Increasingly, technological innovations and inventions have changed from being handheld tools to forms of social intervention. For instance, the Internet and smartphones, and the novel services that they provide, have changed the ways in which we live, work and play.

Many modern inventions, or apps on existing inventions, facilitate technology leapfrogs from the pre-industrial era to the information age, especially among people in developing countries. Yet others offer new ways of dealing with the challenges that technology itself has thrown at us, such as hyper-connectivity, the digital divide, fear of A.I., vast data fields, and the environmental costs of wasteful ways of living.

Twenty years ago, Microsoft began developing products and services that met the needs of overlooked and under-resourced countries. They called it ‘inclusive design’ on the basis that these products will eventually be useful to everyone. Inclusive design, and the umbrella concept of ‘universal design’, have, of course, been with us for centuries.

In 1808 an Italian, Pellegrino Turri, invented the typewriter so that a blind friend could write legibly and, in 1876, Alexander Graham Bell invented the telephone to help hearing-impaired people, including himself and Thomas Edison, to communicate. The transistor was initially developed to power ever-smaller hearing aids and, in 1973, Vint Cerf, who is hard of hearing, developed email so that he could communicate with his wife, who is deaf.

Cortana, Microsoft’s answer to Siri, was initially developed for people who had been marginalized but is now used universally.
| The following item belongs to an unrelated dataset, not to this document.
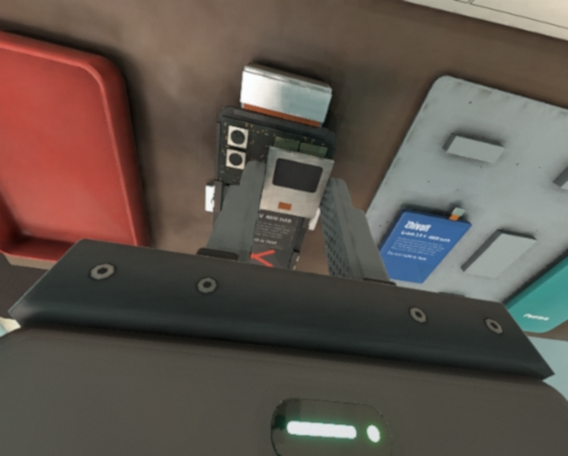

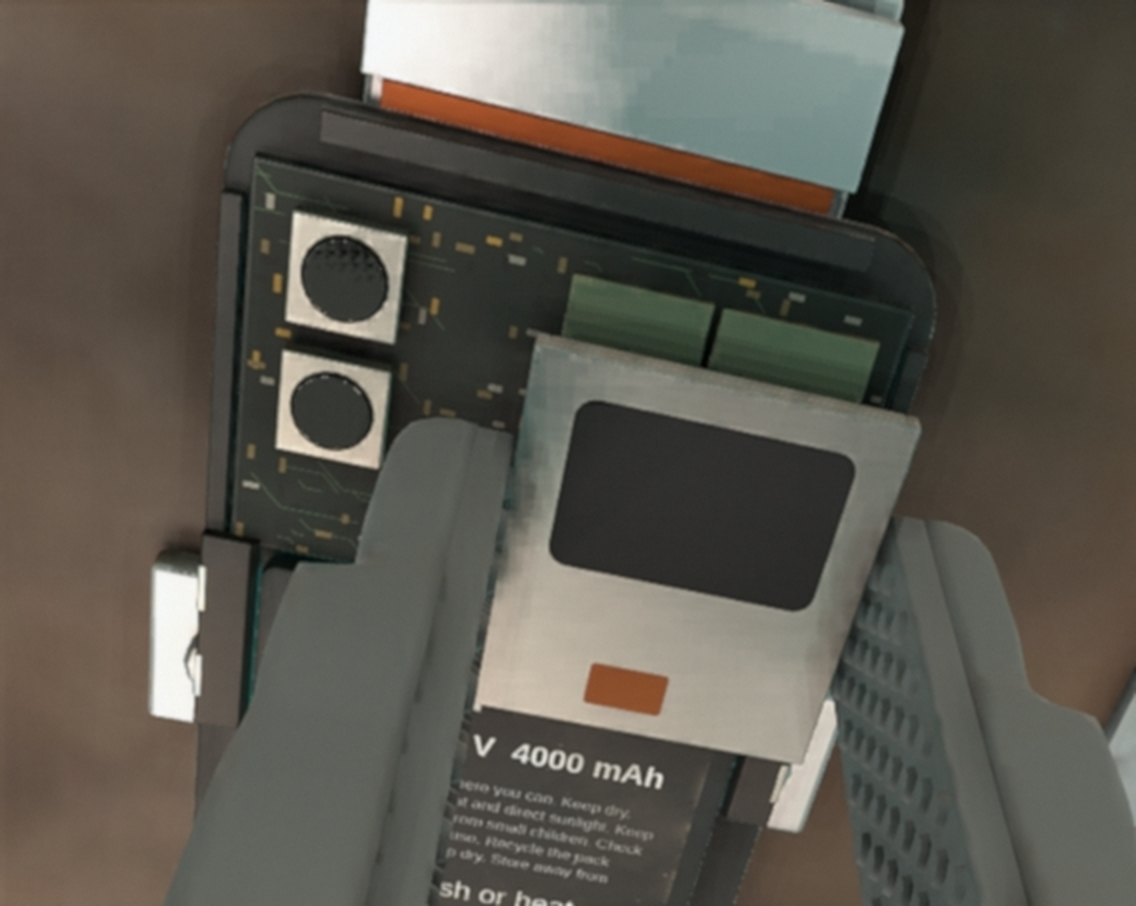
In all these cases, the innovation process was turned on its head, as the needs of the disadvantaged were first met, which then lead to the product or service being universally adopted.

The fields of discovery, invention, and innovation have many exciting and inspirational backstories to tell, and it is the role of science centres to share these stories in the most compelling way to capture the publics’ attention.

Over 30 years ago the American science fiction writer, Isaac Asimov, rightly stated that “The saddest aspect of life right now is that science gathers knowledge faster than society gathers wisdom”. One of the key roles of science centres is to help the public to keep abreast of the latest scientific discoveries and technology so that we can incorporate these advances into our ways of life. No other public learning institutions are better equipped than science centres to play this role.